Forse proprio sul campo andrebbero cercate le ragioni di una decisione che, per quanto fosse nell’aria, fa comunque rumore. Secondo l’emittente panaraba Al Jazeera, infatti, i ribelli si stanno preparando a una nuova offensiva, diretta verso il porto petrolifero di Brega, al centro della costa libica e già più volte perduto e riconquistato dalle truppe di Gheddafi. Con il governo provvisorio di Bengasi che ha già iniziato a esportare greggio per finanziare la guerra contro Gheddafi, Brega rimane l’unico grande terminal petrolifero ancora in mano alle truppe lealiste e forse non per molto. La produzione di greggio, peraltro, è praticamente ferma.

Ad accentuare i timori di azioni disperate del regime libico, sul quotidiano russo Izvestia è apparsa un’intervista a Mikhail Margelov, inviato speciale del Cremlino in Africa. Secondo Margelov, il primo ministro Al Mahmoudi avrebbe detto, nel corso di un incontro a Tripoli, che se i ribelli avanzeranno sulla città il regime è pronto a farla esplodere e «sommergerla di missili». Margelov ha detto di non condividere la visione statunitense secondo cui le truppe di Gheddafi sarebbero a corto di munizioni e molto indebolite: «Forse sono a corto di tank e proiettili, ma non hanno finora sparato un solo missile terra-terra e ne hanno veramente tanti».
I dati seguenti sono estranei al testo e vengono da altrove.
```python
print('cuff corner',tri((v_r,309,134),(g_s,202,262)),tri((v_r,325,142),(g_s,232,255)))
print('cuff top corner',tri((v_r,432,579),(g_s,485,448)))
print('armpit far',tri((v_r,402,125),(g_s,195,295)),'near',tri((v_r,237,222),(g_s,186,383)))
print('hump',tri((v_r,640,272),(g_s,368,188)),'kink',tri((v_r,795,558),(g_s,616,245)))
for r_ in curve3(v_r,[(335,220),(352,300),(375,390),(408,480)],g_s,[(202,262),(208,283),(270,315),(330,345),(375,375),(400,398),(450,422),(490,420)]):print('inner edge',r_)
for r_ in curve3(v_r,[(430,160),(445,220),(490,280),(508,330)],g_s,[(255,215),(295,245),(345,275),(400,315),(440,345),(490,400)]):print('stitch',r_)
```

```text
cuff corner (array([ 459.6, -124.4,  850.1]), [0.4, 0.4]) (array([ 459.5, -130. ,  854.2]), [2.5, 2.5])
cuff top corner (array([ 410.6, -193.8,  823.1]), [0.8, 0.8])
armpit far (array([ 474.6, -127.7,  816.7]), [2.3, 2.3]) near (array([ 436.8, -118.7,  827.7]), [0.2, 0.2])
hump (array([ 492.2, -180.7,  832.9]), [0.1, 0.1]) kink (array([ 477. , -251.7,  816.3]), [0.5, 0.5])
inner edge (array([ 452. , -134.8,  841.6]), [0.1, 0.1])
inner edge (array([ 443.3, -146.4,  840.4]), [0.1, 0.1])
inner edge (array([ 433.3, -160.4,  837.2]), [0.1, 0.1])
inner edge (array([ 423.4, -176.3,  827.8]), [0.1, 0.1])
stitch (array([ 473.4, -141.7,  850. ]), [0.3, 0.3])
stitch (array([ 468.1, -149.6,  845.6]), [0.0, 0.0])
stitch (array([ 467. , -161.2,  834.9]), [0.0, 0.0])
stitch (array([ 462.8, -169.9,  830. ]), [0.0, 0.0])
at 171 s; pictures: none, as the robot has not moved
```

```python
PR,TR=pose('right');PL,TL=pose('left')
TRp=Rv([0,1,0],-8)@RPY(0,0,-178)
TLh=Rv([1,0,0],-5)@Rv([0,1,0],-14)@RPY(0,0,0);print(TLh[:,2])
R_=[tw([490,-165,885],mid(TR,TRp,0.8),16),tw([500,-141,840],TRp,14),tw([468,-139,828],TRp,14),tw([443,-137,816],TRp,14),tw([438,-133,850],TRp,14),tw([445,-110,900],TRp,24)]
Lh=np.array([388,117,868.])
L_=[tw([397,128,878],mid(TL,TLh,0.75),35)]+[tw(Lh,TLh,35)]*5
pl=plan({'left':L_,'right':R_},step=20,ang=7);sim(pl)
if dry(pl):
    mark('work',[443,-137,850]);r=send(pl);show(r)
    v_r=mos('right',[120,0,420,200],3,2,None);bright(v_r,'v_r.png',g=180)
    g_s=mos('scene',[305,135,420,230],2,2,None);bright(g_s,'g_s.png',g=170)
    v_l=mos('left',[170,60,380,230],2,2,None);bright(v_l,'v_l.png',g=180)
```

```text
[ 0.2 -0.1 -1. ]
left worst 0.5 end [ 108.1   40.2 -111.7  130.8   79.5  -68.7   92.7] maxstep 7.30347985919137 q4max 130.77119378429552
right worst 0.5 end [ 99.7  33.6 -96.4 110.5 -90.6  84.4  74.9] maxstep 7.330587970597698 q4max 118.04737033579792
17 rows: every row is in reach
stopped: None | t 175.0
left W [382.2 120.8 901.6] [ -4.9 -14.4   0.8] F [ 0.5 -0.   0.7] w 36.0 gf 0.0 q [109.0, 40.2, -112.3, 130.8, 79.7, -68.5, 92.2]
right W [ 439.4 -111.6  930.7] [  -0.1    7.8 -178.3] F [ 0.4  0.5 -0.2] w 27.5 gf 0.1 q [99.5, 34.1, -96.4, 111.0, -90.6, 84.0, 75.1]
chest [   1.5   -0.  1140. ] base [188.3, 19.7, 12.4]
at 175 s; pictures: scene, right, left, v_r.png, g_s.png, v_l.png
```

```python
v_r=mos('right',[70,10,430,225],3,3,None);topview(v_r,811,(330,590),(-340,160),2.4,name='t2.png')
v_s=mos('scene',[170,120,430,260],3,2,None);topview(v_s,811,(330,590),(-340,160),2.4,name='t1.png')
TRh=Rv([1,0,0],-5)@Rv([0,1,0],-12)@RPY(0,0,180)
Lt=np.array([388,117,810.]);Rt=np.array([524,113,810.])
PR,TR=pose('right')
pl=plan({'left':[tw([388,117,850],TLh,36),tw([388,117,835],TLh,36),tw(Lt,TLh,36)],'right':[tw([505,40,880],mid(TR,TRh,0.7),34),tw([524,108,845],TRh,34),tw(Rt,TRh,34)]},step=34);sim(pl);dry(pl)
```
La diplomazia, comunque, cerca di muoversi. Oggi a Bruxelles c’è stato un incontro tra il numero due del Consiglio Nazionale di Transizione libico Mahmoud Jibril e il presidente del Consiglio europeo Herman Van Rompuy. «L’Unione europea è pronta ad aiutare un processo di transizione inclusivo per una soluzione politica di questa crisi – ha detto il presidente Van Rompuy – Sappiamo che questo richiederà uno sforzo collettivo e coordinato, all’interno e all’esterno della Libia e anche se la soluzione non è ancora dietro l’angolo, questo incontro ha rafforzato la mia fiducia che ci arriveremo. Nel contesto post Gheddafi, «il Cnt ha un ruolo chiave da giocare», ha aggiunto Van Rompuy, sottolineando che «diritti umani e Stato di diritto devono diventare parte del Dna della nuova Libia». «Abbiamo bisogno – ha proseguito il presidente Ue – che la ripresa economica metta radici velocemente. La fase successiva al conflitto è già cominciata ad est, ma deve abbracciare l’intero paese: una Libia divisa e senza governo non è nell’interesse di nessuno».

L’appuntamento, adesso, è per la fine di questa settimana in Turchia, per la riunione del Gruppo di Contatto sulla Libia, di cui fanno parte sia i paesi occidentali che quelli arabi, oltre al Cnt libico. La Turchia ha esplicitato qualche settimana fa il suo appoggio al Cnt, considerato anche da Ankara il legittimo rappresentante del popolo libico. Oltre la decisione cinese di non partecipare alla riunione perché «il metodo e gli obiettivi di questo gruppo di contatto hanno bisogno di ulteriore studio» – ha detto il governo di Pechino in una nota – per il regime di Gheddafi non ci saranno novità positive. Un’uscita di scena negoziata sembra ancora improbabile come quattro mesi fa, quando iniziarono i bombardamenti Nato. Il tempo gioca a favore delle truppe del Cnt, che ora sono meglio equipaggiate e addestrate. Grazie anche ai rubinetti petroliferi che il regime vuole far credere di poter ancora chiudere.